46 The finding by the Court of First Instance in its judgment of 1997 (22) that the receipt was signed in May 1982 is a finding of fact which is not amenable to review. It does not follow from the appellant's present argument (that the receipt refers to interest from February 1982) that the Director of Finance, who signed that receipt in May 1982, was aware of the account before then. That, as the Parliament also argues, does not prove that the account must have been known to exist.
47 The appellant further criticises the Court of First Instance for failing to take into consideration Mr Pasty's statement that he had not found a single accounting document attesting to a cash surplus of BEF 14 552, as claimed by the Court of Auditors, but only a document indicating a surplus of BEF 11 772. The Court of First Instance held that the applicant (that is, the appellant in these proceedings) had failed to submit that document in support of his application as required under Article 126(1)(d) of the Rules of Procedure. The appellant considers that the error on the part of the Court of First Instance lies in the fact that it did not also apply the same requirements to the production of documents by the Court of Auditors, which maintained that there was a surplus of BEF 14 552, a sum which Mr Pasty claims is not confirmed by any document. This also constitutes a new fact which is of great significance to the proceedings.

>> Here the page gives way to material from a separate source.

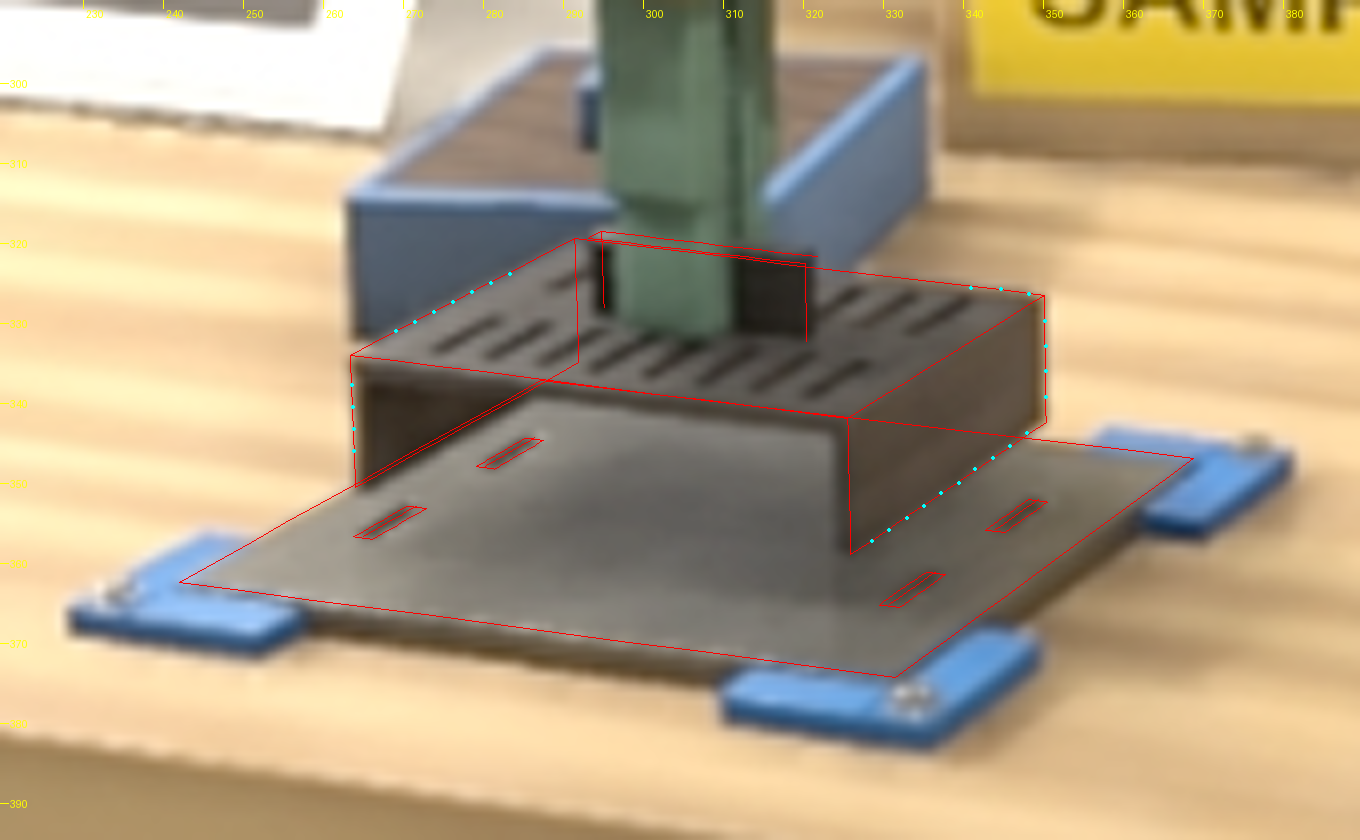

48 The Parliament points out that the Court of First Instance denied the existence of a new fact not solely for lack of evidence but also because the question regarding an alleged cash surplus of BEF 11 772 had already been raised by the applicant during the procedure leading to the adoption of the disciplinary decision. The Court of First Instance also pointed out that the applicant had had the opportunity at that time to challenge the figures relied upon by the Court of Auditors.
49 I must agree with the Parliament. The application for revision was rejected not only for lack of evidence but also because of the lack of a new fact.(23) As far as the question of the amount of the actual cash surplus is concerned, it is by no means certain that this is a decisive factor.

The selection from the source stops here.